Mark Hughes: Why Red Bull’s margin really was smaller in Canada

by Mark Hughes
6 min read

In delivering the Red Bull Racing Formula 1 team its 100th grand prix victory, Max Verstappen made it six from eight this season in Canada, eight from eight for the team. The question of whether Red Bull can go unbeaten through the season is realistically being asked.

Yet there is a belief in some quarters of Aston Martin and Mercedes that they are each just one good upgrade away from challenging Red Bull. Montreal gave some credibility to that belief.

In a race of cold tyres and hot brakes, Verstappen’s winning margin over Fernando Alonso and Lewis Hamilton was just 9s and 14s respectively. Even if that’s taken from the safety car restart on lap 17, it’s an average of just 0.17s per lap, compared to the regular 0.7s per lap. Superficially at least, the others are catching.

The Aston Martin had a very significant upgrade here, hot on the heels of those for Mercedes and Ferrari in the previous two races.

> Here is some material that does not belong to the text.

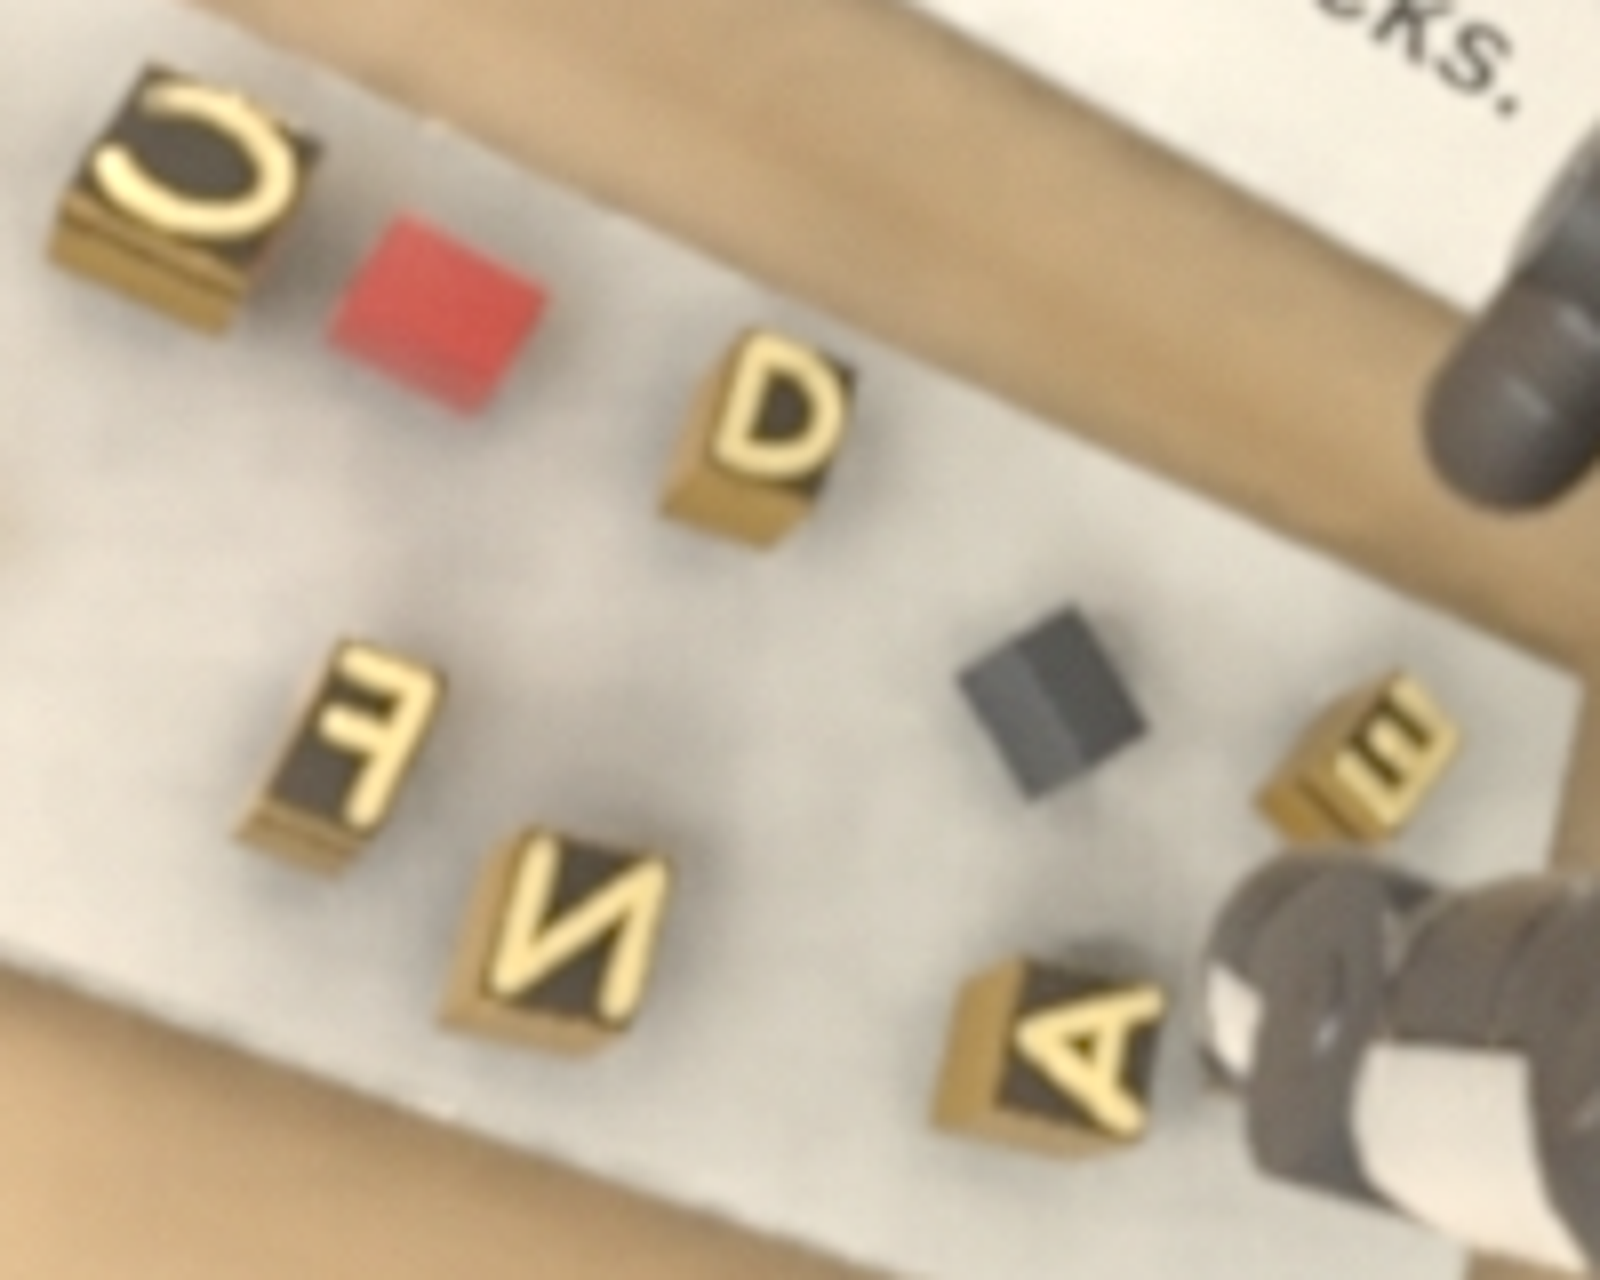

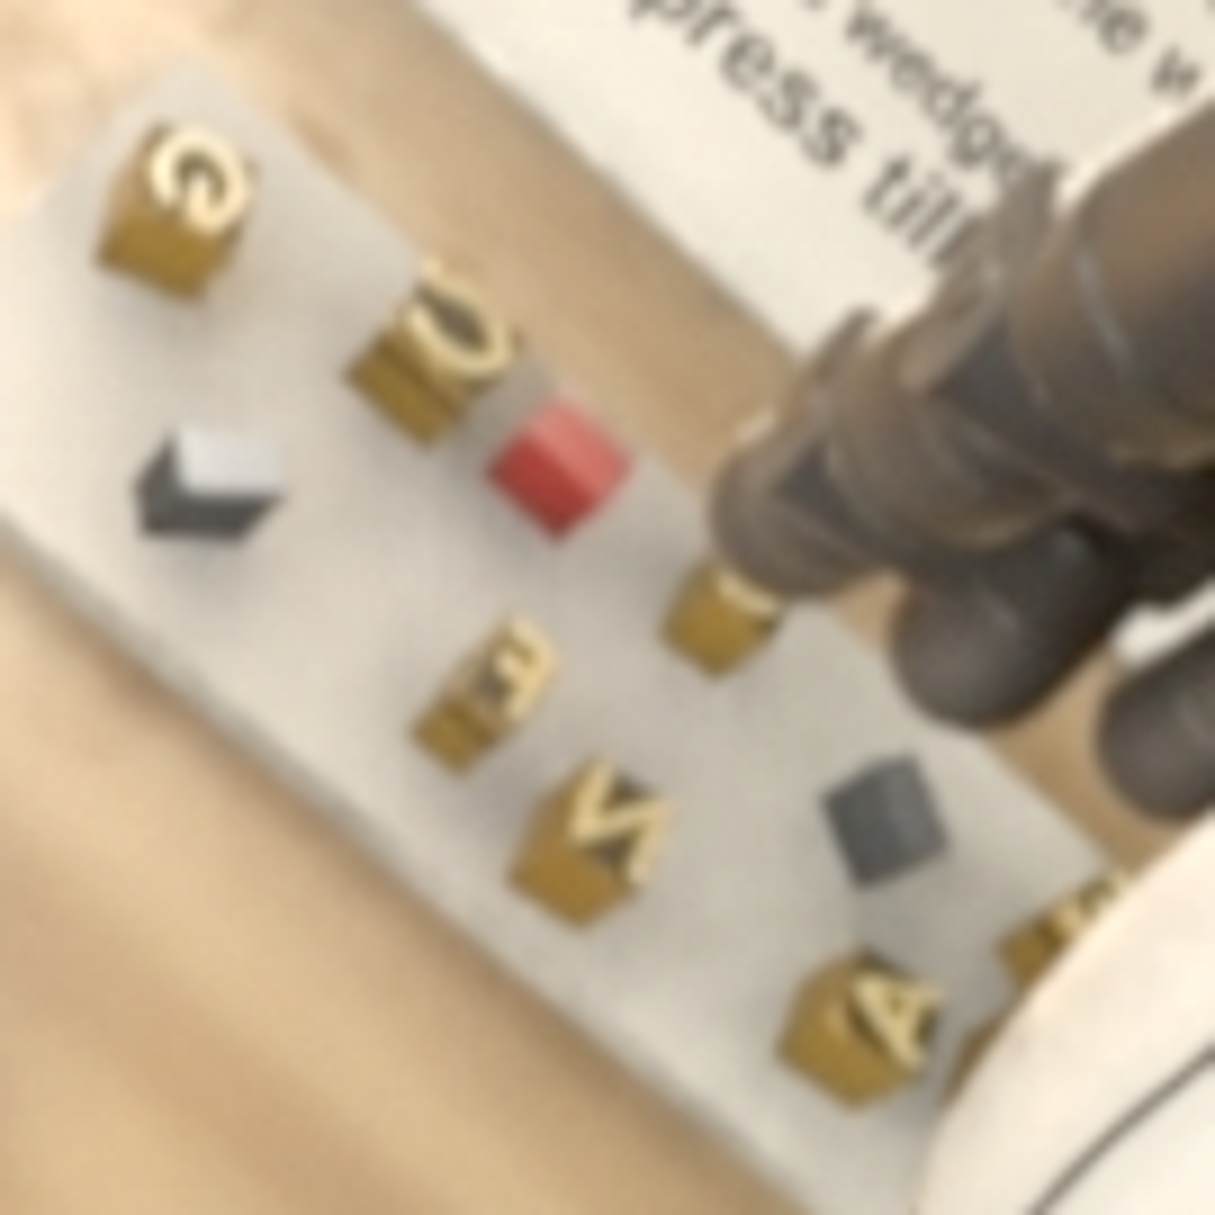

Red Bull has said all along that its performance effort would be front-loaded this season, given its resource restriction. So…?

Montreal represented a step change reduction in Red Bull’s race day superiority. Take out the multiple resets of the Melbourne race, and the Red Bull winning margin in the previous races ranged from 20-38s. That margin has not progressively reduced to only 9s but fallen there in one sudden swoop. Just one race ago, it was 24s. The question is whether that step-change came from the progress of the upgraded Aston Martin and Mercedes. Or something else?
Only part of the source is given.